When Covid-19 hit New York it was like a no-man’s land cum battle zone. From March 13 to June 15 we shut ourselves off physically from everything and everyone. Prior to the last two weeks in June we cautiously left our apartment only three times for ten minutes each time. Close friends had evacuated; our son was self-quarantined in Brooklyn nursing a mercifully mild case of the disease, and two weeks later, when he was well again, he wouldn’t visit lest he expose us to the virus. We stubbornly clung to the idea that as hardened Manhattanites (enduring blizzards, blackouts, strikes and, worse, the horror of 9/11) it was our duty to stick it out. But the forced isolation, even in the perceived comfort and enforced safety of our home, began to erode our resolve.

By June 15 enough was enough! Sadly, for too many people it was also the end. We decided to decamp to the north. I ran through a dozen excuses why it was impractical (indeed cowardly) to pick up and leave, but the rationales never stuck, so reluctantly we migrated like the flocks of grossbeaks, gold finches, cardinals, and bluebirds that made their treks as well. Spring was emerging, trees blooming, plants growing and our resident bear was awaking from his winter sleep. Almost instantly the feeling of guilt that I had betrayed New York City along with the stomach-churning emptiness and daily bout of corona-anxiety started receding.
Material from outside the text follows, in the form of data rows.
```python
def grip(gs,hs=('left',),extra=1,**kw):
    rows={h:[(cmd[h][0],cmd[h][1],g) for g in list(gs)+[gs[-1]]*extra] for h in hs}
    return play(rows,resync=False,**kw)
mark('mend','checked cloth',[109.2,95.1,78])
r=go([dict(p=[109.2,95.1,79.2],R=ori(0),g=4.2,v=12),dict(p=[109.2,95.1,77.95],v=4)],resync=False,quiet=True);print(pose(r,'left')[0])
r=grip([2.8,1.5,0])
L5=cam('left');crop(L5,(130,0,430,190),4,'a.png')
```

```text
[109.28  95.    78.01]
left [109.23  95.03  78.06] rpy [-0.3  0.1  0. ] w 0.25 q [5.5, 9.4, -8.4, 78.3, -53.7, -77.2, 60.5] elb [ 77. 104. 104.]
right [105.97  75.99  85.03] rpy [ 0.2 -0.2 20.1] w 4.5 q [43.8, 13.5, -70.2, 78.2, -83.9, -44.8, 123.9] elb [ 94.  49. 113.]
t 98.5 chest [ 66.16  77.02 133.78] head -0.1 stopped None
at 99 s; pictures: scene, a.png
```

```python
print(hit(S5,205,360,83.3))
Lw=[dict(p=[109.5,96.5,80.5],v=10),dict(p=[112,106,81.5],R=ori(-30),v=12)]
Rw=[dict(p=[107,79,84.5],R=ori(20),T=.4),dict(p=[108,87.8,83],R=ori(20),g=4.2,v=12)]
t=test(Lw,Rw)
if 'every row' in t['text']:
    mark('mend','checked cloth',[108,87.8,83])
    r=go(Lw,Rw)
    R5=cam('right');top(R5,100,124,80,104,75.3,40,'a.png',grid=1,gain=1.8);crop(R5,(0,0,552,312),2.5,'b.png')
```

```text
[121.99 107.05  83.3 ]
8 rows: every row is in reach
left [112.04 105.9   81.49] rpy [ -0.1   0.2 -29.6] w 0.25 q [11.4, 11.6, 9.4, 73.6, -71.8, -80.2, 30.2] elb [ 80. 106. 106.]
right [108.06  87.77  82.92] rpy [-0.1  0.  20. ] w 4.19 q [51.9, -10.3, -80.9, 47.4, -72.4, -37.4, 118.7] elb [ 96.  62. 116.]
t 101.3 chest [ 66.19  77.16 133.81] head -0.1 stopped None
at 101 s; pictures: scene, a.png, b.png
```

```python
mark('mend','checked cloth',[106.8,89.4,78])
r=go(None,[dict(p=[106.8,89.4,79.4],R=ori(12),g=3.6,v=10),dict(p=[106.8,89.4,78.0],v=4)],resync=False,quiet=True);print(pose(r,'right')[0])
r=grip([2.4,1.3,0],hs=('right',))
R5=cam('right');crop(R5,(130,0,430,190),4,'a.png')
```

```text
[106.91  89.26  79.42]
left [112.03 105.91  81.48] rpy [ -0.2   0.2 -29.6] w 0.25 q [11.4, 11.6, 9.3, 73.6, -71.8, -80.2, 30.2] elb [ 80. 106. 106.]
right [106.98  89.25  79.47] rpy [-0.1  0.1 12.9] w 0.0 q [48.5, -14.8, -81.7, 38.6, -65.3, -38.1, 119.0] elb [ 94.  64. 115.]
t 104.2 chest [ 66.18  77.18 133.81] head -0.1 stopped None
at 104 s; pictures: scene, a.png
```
The latter is recurring again.

So, why leave now? We will work remotely when we get home, anyway. But my real life is in New York. There are things to do, doctors to see, lives to normalize (maybe?). We’ve only seen our son twice — at safe social distance — in all these months. We have shared physical space with only two of our closest friends — and although at times Zoom makes social interaction appear human, it is really a poor substitute. What’s more our house gets pretty cold in the mid-Fall and in Winter snow drifts are usually quite high and difficult to maneuver. After the first snow (hopefully on Christmas day), I’m done.

The metabolism of a small town does not compare to New York City either. The small town heart rate is slower. No one fights against health and safety protocols. People are more compliant. Emotionally, everyone seems less anxiety prone. It is not the wilderness. Life goes on. We get Amazon boxes and book deliveries. The food market is only 20 minutes north, its safe and clean, and what they sell is good. So, I ask again, “why not stay in place?”

The answer is simple, I think. This virus is slowly changing our behavior — like the Great Depression changed my grandmother, making her chronically nervous as it ultimately killed the grandfather I never knew; World War II changed my parents in ways I can only imagine. I’ve always loved New York yet for now that feeling is gone. I want to see what actually happens when we settle back. I want to become a New Yawka again.